Fig. 7. RPTPβ/ζ inhibitors (MY10 and MY33-3) block ethanol-induced activation of TrkA and ALK in SH-SY5Y cells

(a) Representative western blots showing phosphorylated ALK (p-ALK, Tyr 1278) 140 and phosphorylated TrkA (p-TrkA, Tyr 490) in cells incubated for 5 min with 1 μM MY10 or DMSO (control) and then for 15 min with 50 mM ethanol. Total ALK and TrkA western blots are shown below each phosphorylated protein blot for comparison. Both proteins were detected at ~ 140 kDa. (b) Graph shows the ratio p-TrkA/TrkA of optical density measurements corresponding to the p-TrkA and total TrkA protein levels respectively. (c) Graph shows the ratio TrkA/Actin of optical density measurements corresponding to the total TrkA and actin protein levels respectively. (d) Graph shows the ratio p-ALK140/ALK140 of optical density measurements corresponding to the p-ALK140 and total ALK140 protein levels respectively. (e) Graph shows the ratio ALK140/Actin of optical density measurements corresponding to the total ALK140 and actin protein levels respectively. (f) Representative western blots showing phosphorylated ALK (p-ALK) 140 and phosphorylated TrkA (p-TrkA) in cells incubated for 5 min with 1 μM MY33-3 or DMSO (control) and then for 15 min with 50 mM ethanol. Total ALK and TrkA western blots are shown below each phosphorylated protein blot for comparison. Both proteins were detected at ~ 140 kDa. (g) Graph shows the ratio p-TrkA/TrkA of optical density measurements corresponding to the p-TrkA and total TrkA protein levels respectively. (h) Graph shows the ratio TrkA/Actin of optical density measurements corresponding to the total TrkA and actin protein levels respectively. (i) Graph shows the ratio p-ALK140/ALK140 of optical density measurements corresponding to the p-ALK140 and total ALK140 protein levels respectively. (j) Graph shows the ratio ALK140/Actin of optical density measurements corresponding to the total ALK140 and actin protein levels respectively. Data are presented as the mean ± SEM. *p < 0.05, **p < 0.01 vs. unstimulated cells (controls, lane 1).
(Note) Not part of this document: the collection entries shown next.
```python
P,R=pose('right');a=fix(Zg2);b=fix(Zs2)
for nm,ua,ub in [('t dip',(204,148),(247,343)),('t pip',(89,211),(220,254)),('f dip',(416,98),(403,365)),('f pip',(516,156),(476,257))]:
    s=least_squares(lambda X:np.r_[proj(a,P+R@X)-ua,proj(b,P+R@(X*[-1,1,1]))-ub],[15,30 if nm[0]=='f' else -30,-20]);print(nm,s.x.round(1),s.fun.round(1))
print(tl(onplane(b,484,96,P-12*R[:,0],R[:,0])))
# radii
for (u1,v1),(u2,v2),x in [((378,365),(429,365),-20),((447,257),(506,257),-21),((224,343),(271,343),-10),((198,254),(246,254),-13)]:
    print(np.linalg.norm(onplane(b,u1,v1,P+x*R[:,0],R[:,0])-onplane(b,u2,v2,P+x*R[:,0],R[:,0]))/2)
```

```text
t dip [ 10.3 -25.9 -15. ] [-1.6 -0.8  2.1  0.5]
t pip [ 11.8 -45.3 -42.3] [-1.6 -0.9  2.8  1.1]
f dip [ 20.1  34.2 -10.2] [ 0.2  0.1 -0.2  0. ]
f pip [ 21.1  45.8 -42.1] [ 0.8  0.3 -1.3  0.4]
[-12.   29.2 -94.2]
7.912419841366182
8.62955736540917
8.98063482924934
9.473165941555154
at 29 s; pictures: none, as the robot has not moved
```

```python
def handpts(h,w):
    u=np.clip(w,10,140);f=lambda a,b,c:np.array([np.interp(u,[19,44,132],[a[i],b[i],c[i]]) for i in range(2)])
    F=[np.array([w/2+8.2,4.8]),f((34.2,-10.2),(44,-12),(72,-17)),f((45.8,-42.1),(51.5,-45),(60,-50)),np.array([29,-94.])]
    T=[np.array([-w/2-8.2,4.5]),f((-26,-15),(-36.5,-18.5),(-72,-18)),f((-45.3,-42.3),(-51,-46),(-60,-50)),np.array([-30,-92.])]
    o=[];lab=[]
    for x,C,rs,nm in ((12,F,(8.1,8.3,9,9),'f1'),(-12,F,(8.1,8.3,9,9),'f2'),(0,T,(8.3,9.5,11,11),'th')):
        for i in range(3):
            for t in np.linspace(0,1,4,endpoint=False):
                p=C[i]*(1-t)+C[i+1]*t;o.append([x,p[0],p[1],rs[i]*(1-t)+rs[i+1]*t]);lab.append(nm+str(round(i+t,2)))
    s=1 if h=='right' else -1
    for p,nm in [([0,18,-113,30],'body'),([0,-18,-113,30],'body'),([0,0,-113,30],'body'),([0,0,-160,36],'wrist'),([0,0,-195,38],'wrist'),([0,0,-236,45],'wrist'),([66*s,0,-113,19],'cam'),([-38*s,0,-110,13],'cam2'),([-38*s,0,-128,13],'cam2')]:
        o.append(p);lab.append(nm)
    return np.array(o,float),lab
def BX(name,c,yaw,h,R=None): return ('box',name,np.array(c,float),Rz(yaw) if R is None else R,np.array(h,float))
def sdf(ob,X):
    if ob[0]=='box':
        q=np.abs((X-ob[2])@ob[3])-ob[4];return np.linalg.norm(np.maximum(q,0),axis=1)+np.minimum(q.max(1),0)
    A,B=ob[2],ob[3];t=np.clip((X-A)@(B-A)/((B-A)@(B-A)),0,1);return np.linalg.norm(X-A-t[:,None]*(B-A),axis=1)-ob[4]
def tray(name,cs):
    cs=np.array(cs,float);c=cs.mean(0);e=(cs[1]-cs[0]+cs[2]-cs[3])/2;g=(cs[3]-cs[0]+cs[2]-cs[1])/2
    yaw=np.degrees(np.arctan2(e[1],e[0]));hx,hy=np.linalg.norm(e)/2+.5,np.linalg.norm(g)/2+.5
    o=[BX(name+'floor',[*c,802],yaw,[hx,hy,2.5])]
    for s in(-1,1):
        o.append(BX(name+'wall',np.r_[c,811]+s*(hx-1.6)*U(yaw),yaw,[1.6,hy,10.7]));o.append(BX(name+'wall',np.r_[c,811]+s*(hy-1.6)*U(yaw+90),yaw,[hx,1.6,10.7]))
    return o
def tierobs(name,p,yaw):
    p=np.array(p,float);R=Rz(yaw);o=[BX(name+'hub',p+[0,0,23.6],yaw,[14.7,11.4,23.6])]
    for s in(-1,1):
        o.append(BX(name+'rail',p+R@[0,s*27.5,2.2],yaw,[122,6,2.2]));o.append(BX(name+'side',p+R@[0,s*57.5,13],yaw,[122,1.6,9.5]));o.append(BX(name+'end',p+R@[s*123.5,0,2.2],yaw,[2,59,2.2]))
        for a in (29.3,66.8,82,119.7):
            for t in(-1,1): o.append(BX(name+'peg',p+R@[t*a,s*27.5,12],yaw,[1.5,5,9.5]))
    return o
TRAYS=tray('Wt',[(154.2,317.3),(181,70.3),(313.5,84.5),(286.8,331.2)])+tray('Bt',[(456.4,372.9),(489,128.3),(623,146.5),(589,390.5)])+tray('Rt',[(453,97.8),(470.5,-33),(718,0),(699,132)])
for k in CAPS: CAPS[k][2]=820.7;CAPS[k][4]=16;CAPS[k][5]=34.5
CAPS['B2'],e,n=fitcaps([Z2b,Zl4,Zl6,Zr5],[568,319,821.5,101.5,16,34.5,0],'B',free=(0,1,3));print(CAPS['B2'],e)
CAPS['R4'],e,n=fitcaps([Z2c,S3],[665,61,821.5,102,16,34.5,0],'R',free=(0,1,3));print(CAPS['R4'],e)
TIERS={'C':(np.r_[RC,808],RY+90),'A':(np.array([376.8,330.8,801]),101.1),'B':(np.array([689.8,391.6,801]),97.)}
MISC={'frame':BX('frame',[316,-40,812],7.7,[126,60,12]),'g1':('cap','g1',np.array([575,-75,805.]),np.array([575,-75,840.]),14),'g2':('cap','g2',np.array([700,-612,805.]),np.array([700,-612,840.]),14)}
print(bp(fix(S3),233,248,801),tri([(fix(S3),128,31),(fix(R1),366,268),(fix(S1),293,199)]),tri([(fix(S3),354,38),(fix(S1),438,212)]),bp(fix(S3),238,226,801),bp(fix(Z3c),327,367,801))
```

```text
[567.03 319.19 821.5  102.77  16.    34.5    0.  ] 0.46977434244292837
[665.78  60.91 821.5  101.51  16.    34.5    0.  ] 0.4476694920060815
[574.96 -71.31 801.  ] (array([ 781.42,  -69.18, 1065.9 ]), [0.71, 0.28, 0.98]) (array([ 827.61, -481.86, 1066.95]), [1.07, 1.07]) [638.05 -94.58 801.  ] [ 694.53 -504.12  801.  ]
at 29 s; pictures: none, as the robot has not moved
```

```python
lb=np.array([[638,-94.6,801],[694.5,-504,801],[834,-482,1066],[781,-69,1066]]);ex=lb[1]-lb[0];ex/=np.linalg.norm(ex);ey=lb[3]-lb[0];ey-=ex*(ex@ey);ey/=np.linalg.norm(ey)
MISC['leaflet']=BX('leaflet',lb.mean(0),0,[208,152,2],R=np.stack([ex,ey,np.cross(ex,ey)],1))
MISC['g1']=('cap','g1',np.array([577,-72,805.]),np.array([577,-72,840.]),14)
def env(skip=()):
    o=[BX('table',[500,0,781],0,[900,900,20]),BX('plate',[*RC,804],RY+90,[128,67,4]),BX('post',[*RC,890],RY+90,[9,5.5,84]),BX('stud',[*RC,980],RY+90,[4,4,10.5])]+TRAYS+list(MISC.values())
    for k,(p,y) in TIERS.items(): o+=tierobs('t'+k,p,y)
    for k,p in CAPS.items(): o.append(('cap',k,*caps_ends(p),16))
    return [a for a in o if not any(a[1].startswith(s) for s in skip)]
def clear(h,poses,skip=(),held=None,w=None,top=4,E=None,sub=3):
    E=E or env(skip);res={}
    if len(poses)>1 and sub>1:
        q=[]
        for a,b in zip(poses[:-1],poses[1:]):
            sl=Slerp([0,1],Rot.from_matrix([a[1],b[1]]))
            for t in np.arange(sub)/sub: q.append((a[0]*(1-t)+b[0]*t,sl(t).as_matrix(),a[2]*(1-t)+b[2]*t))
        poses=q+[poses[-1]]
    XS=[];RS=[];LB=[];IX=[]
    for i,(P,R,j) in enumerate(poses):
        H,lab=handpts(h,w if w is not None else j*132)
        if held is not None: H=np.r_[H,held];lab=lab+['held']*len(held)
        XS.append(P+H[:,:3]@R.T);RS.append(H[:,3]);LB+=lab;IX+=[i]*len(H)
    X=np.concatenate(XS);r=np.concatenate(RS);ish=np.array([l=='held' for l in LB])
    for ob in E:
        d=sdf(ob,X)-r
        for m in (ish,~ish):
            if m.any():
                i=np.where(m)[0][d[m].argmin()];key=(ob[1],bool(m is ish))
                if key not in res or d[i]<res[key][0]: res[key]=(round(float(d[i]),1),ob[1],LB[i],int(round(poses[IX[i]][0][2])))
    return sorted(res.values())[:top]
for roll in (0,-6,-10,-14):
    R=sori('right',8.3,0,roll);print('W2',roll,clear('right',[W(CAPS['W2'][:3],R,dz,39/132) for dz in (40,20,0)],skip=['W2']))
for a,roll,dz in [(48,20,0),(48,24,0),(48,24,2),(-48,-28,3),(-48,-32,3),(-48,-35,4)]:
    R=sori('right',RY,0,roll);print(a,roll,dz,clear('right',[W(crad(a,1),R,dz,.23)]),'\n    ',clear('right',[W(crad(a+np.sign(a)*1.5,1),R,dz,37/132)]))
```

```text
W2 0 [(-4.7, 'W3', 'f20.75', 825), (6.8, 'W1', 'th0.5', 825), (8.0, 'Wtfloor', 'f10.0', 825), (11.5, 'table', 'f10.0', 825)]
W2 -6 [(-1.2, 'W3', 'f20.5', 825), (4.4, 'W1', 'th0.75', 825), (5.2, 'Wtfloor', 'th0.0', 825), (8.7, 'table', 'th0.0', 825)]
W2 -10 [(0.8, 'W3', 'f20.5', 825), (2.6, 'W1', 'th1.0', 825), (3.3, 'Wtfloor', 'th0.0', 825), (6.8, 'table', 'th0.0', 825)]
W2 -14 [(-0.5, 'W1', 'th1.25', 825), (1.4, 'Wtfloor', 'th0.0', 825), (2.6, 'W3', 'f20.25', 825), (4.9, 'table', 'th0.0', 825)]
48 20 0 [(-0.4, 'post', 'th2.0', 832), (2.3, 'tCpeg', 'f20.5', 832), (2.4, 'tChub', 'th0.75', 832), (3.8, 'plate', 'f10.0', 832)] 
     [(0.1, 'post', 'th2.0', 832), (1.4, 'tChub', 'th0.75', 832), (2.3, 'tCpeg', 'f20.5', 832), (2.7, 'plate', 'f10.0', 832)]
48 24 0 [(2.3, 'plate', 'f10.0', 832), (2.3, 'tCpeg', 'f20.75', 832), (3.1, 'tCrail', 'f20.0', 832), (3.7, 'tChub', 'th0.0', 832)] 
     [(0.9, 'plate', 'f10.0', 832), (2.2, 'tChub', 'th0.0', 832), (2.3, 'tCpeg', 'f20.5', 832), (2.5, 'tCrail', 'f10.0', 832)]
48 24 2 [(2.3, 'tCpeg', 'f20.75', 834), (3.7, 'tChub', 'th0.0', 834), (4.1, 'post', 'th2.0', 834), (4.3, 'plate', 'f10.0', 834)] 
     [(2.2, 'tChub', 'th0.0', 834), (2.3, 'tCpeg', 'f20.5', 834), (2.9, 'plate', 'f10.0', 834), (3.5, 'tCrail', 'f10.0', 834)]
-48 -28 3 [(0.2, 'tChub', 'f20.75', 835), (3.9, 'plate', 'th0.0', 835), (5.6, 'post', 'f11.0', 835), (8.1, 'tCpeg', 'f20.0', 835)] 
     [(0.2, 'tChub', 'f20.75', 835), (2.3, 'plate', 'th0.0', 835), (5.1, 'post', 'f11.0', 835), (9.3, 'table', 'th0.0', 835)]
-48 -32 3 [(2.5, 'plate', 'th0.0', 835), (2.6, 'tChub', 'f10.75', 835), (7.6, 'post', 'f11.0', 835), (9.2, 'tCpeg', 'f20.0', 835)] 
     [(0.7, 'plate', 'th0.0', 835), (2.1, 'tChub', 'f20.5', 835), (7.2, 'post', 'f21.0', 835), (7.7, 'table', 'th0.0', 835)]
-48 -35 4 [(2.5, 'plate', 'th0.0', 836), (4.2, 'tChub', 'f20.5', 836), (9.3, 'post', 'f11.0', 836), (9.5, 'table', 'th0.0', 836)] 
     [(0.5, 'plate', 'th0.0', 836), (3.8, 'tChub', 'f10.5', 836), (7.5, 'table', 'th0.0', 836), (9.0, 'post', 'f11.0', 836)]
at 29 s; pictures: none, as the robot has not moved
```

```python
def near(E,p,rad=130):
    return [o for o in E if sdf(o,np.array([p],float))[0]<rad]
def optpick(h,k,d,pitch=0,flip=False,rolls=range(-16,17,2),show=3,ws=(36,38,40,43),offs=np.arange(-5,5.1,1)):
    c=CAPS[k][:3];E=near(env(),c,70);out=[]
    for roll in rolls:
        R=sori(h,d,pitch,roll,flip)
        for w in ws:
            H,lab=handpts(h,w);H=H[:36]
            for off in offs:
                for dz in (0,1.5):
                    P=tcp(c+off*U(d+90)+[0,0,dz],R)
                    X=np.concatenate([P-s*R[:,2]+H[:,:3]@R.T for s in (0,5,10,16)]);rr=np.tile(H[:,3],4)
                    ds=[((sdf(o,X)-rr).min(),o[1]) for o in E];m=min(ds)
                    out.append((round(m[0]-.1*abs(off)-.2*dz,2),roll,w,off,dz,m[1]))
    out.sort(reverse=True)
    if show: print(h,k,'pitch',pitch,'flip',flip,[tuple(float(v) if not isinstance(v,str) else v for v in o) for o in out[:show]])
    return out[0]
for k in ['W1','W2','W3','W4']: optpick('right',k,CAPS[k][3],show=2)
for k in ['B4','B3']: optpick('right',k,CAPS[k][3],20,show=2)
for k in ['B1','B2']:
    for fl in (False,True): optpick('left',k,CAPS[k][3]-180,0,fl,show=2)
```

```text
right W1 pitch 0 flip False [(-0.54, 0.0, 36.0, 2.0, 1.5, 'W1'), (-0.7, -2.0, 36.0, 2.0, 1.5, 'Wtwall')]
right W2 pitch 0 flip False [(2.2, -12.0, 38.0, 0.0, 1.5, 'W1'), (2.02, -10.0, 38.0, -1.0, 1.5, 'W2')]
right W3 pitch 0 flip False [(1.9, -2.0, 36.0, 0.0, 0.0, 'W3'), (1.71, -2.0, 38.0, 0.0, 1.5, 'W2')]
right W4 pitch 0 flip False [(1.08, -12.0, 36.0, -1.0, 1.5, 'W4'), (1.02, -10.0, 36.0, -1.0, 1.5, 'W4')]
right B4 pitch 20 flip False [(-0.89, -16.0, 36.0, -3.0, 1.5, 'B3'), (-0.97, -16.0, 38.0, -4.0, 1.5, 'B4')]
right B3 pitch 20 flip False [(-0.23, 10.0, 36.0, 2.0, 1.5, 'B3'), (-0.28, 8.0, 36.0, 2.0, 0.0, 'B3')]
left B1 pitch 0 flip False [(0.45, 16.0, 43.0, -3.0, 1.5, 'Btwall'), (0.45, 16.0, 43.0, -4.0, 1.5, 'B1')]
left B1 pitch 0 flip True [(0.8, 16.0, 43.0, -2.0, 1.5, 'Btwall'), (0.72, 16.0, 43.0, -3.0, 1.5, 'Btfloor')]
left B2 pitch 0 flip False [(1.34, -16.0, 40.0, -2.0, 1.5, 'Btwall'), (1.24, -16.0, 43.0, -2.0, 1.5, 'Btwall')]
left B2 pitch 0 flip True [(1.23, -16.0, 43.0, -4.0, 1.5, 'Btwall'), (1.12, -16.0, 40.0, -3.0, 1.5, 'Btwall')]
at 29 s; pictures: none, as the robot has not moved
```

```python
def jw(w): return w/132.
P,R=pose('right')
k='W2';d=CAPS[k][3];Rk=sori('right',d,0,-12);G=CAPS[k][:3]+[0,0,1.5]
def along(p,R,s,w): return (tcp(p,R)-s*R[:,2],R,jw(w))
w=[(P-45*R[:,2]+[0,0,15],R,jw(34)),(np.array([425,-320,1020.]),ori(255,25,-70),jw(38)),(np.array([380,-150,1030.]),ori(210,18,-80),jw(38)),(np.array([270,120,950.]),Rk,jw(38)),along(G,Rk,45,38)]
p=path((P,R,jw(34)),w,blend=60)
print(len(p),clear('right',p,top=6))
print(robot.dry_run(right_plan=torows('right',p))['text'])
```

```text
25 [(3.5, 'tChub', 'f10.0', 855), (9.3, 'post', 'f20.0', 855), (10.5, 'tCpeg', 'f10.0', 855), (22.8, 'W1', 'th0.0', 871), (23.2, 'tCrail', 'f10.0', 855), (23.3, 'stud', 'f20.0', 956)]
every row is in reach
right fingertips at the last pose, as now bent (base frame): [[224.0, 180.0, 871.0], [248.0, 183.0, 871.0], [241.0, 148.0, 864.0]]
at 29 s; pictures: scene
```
Fig. 8. Schematic showing RPTPβ/ζ and ALK interaction and possible involvement in ethanol consumption and reward

(a) Under normal conditions, RPTPβ/ζ dephosphorylates ALK and maintains ALK in an inactive state. (b) Inhibition of RPTPβ/ζ by inhibitors such as MY10 leads to constitutive ALK phosphorylation and activation. (c) Activated ALK would undergo endocytosis to desensitize the receptor and render it unavailable for ethanol-induced activation. (d) ALK inhibitors also block ethanol-induced activation of ALK. Inactivation of ALK reduces ethanol consumption and reward.